Behzat: 2008 yılında Bodrum’da yelken yarışlarına başladım. İlk teknemi 2009 yılında aldım. 20 feet’lik Jeannneau Sun 2000 model bir yelkenliydi. Ama hep denizde yaşamak gibi bir hayalim vardı. 2011 yılında da bu amaçla 46 feet’lik Bavaria’yı aldım. Eşim İsmihan ve sonradan aramıza katılan oğlumuz Kostak (kedileri, teknenin ismi de sonra Kostak oldu) ile teknede yaşamaya başladık. İstanbul’da üç yıl Fenerbahçe Marina’da teknede yaşadık. Bu süre içerisinde İstanbul-Rodos gibi dört beş aylık uzun seyirlerimiz de oldu. Sonra 2014’te çıkıp, kona göçe, bir buçuk ayda Malta’ya gittik. O kışı Malta’da geçirdik. Sekiz ay kaldıktan sonra Sicilya’ya çıktık. Yazı Sicilya’da geçirip tekrar kış başlangıcında Malta’ya döndük. Altı ay daha kaldıktan sonra Malta’dan çıkıp Tunus’ta bir ay kadar El Kantaoui Marina’da yaşadık.
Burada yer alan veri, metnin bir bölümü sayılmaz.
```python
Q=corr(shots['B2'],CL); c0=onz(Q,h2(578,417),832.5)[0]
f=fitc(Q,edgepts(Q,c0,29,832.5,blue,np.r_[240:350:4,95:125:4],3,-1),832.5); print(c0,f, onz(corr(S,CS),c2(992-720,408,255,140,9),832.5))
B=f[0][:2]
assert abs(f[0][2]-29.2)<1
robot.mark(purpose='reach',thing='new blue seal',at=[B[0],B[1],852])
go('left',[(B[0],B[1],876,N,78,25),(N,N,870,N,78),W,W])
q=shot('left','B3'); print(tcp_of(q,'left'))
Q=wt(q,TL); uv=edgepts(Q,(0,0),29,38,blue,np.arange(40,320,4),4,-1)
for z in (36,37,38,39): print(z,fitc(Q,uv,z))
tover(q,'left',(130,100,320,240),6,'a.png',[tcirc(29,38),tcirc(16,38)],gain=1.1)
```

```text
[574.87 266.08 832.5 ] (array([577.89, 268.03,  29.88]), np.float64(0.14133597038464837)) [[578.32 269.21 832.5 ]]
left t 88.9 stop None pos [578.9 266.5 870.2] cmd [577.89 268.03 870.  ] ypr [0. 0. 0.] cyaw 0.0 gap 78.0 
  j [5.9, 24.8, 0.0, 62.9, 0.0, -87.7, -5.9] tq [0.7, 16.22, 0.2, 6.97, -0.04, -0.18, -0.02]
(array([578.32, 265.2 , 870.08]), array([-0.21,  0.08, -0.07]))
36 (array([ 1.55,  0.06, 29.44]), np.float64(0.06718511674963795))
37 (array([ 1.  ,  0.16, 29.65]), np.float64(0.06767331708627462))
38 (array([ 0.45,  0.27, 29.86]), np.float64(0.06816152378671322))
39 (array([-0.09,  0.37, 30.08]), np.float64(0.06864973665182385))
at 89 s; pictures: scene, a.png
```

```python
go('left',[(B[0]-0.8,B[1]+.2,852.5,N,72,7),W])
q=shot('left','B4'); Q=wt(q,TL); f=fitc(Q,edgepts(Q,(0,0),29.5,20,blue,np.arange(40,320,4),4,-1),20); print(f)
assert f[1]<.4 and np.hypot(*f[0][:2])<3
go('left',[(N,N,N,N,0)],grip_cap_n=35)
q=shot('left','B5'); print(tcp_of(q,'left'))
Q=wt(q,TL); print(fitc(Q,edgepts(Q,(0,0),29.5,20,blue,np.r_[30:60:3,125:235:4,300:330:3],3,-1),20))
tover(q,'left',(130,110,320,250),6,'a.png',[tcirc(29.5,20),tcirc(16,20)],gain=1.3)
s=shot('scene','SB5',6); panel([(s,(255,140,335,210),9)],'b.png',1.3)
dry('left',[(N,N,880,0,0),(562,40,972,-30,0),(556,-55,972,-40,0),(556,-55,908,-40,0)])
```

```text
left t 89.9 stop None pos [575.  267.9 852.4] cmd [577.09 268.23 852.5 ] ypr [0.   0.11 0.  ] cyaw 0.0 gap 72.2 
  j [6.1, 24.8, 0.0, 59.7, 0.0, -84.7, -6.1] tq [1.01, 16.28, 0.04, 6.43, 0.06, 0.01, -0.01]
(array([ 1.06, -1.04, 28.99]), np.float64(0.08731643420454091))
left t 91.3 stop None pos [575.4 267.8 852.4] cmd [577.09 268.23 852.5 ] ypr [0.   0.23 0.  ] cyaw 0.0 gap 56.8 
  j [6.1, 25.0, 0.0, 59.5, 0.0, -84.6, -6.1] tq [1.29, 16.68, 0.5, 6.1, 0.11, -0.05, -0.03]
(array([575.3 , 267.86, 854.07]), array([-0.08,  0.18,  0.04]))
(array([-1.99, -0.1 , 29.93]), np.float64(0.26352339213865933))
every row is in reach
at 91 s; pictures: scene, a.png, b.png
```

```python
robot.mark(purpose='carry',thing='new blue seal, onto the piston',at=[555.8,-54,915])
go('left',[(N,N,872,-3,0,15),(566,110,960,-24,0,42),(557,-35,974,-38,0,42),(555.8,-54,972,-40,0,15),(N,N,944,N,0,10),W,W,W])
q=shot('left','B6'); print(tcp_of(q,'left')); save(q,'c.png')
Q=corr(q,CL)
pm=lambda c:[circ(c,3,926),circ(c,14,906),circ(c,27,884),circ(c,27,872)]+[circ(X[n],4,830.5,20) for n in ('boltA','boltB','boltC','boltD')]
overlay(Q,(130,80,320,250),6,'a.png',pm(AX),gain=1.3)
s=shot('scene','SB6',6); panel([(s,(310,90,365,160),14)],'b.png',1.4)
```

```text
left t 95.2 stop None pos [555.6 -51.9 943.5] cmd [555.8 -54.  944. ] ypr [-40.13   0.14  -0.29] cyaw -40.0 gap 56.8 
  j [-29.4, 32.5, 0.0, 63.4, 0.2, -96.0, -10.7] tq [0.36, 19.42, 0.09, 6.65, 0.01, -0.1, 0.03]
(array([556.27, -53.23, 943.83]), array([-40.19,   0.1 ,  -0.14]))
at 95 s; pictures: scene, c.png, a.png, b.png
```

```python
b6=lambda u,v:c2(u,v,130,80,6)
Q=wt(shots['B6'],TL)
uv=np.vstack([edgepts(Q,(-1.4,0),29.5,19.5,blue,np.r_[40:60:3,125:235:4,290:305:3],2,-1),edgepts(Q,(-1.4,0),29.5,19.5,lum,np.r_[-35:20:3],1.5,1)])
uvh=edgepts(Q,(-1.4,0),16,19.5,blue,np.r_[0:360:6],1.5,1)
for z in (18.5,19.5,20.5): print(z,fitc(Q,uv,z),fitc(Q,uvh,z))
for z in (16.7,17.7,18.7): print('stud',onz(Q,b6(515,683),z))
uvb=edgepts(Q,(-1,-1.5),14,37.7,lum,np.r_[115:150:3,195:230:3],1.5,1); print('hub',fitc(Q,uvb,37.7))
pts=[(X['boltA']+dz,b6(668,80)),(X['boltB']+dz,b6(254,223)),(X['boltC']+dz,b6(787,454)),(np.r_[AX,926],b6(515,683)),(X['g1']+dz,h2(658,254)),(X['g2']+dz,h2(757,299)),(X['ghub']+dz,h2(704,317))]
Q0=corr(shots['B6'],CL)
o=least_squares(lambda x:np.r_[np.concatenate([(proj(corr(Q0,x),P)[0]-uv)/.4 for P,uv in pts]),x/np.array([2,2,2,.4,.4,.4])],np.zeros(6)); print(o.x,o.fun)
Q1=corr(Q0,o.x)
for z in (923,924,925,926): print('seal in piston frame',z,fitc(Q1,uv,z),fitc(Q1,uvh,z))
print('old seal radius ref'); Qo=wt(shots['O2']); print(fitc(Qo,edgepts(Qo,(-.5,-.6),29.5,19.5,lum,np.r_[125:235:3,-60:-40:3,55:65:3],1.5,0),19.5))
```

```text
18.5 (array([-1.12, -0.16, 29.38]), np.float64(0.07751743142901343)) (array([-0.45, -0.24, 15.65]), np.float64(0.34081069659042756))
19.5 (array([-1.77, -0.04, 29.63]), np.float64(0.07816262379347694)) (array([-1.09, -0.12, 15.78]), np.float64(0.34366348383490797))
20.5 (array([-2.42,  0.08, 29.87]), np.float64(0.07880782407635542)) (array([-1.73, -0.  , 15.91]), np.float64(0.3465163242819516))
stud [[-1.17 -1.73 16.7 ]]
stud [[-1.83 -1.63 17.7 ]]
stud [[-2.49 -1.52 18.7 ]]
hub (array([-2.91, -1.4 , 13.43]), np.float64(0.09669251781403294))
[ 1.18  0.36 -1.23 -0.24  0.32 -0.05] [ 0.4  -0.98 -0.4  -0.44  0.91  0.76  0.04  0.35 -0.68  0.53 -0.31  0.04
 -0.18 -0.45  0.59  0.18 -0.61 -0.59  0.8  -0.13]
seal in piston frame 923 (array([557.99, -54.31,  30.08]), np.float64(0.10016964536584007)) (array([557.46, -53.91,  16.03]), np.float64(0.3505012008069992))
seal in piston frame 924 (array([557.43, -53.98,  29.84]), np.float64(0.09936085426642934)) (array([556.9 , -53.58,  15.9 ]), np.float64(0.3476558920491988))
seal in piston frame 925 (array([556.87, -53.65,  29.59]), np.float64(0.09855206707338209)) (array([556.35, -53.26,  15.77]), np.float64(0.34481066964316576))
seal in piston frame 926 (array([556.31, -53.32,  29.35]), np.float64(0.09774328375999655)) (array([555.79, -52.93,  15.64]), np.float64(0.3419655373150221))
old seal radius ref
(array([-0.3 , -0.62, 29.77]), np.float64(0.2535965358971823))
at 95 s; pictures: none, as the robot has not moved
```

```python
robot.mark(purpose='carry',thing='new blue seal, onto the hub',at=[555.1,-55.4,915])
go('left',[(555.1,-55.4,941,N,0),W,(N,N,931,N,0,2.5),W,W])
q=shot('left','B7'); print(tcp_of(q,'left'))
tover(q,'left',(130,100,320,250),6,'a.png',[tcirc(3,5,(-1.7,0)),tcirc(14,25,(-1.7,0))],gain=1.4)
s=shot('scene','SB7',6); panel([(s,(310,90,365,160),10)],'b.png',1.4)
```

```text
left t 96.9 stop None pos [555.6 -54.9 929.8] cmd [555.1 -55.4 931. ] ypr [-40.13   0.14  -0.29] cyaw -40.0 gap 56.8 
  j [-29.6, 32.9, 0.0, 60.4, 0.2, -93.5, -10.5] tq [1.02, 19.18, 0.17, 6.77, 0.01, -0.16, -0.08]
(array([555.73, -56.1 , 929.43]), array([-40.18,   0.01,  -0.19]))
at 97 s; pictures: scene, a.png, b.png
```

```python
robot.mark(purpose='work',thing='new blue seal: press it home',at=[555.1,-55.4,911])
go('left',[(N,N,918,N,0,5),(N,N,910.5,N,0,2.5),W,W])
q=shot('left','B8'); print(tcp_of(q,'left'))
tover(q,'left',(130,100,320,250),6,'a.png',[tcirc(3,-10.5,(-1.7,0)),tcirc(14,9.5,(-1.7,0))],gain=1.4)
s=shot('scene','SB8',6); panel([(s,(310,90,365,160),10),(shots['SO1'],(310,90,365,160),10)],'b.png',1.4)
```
Sonra da iki ay gibi bir seyirle Bodrum’a döndük. Bu kez Bodrum’daki evimiz teknemiz oldu. İlk önce Milta Marina’da bağlandık. Bir yıl sonra Bitez’deki Belediye Marina’ya taşındık. Pandemide de tekneyi satmak durumunda kaldık.
Yarış kısmına gelirsek…
Behzat: Hep yarıştım, hâlâ da yarışıyorum. Grand Soleil 39 model Truva teknesinde başladım ilk. Sonra ekiple (Truva ekibi) birlikte ortaklaşa bir de Farr 30 yarış teknesi aldık. Birkaç yıl yarıştık Bodrum ve İstanbul’da o Farr 30’la. Şimdi de o ekipteki arkadaşlarımın büyük bir kısmıyla birlikte tirhandilde yarışıyoruz. 2018’den beri Bodrum’da tirhandil yarışlarına ve Bodrum Cup’a katılıyoruz.